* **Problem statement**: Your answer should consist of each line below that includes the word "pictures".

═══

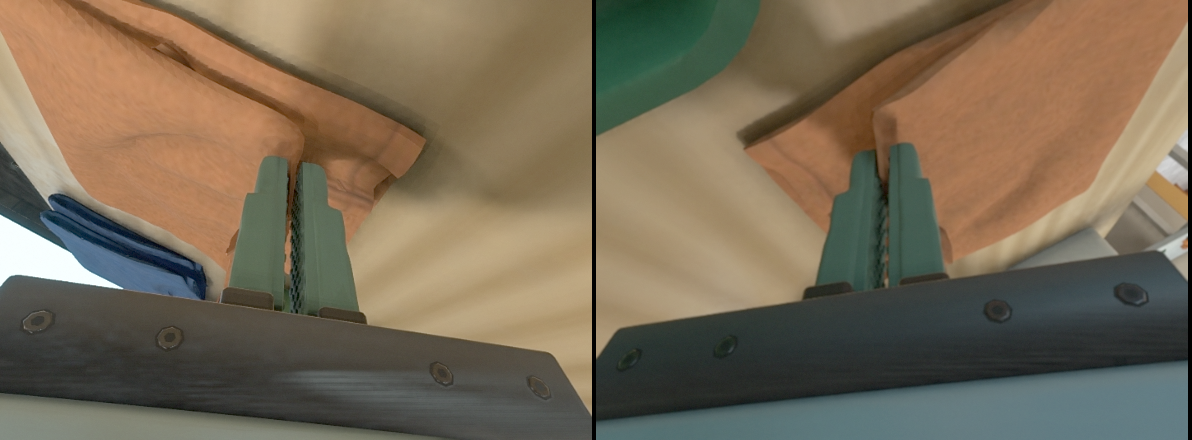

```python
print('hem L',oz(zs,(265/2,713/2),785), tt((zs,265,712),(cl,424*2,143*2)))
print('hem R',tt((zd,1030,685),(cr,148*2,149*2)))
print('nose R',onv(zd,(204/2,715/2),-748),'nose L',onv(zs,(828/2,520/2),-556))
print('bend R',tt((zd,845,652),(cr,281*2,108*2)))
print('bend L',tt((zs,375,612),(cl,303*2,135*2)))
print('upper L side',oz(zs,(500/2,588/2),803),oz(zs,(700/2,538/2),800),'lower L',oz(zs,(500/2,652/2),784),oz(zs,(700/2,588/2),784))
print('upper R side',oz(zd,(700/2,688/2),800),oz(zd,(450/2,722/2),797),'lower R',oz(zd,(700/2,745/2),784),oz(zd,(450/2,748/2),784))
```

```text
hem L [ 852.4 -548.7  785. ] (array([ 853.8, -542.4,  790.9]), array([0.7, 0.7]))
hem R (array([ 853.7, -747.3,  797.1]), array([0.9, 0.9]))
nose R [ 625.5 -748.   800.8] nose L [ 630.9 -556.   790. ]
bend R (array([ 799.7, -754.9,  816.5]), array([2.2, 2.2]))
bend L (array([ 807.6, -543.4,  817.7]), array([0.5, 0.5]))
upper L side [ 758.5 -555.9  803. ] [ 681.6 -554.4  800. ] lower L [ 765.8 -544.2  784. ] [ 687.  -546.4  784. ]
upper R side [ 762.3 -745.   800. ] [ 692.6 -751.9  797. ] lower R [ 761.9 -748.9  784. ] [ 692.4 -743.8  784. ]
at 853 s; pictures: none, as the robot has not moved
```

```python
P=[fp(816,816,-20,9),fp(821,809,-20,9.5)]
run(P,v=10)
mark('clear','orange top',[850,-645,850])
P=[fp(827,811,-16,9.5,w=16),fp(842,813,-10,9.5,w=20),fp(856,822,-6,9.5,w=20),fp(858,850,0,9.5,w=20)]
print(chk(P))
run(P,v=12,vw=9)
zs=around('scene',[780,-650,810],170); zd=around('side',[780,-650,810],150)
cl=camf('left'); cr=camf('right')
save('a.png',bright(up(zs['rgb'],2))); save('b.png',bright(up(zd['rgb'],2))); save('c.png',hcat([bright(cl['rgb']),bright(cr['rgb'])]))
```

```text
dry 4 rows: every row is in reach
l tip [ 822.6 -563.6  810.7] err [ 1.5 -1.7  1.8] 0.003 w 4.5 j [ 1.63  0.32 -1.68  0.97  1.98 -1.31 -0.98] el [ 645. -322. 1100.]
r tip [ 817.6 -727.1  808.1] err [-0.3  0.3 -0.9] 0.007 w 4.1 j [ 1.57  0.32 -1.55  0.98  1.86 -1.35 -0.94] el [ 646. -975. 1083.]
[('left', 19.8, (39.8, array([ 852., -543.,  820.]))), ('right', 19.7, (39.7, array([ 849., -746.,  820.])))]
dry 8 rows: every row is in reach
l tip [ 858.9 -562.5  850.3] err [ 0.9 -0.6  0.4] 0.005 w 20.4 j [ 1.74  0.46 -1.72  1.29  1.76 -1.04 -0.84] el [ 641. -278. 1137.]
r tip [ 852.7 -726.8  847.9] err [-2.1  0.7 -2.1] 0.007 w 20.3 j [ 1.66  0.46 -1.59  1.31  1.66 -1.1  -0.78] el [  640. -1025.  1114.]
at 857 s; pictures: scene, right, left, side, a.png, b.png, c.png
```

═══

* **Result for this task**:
at 853 s; pictures: none, as the robot has not moved
at 857 s; pictures: scene, right, left, side, a.png, b.png, c.png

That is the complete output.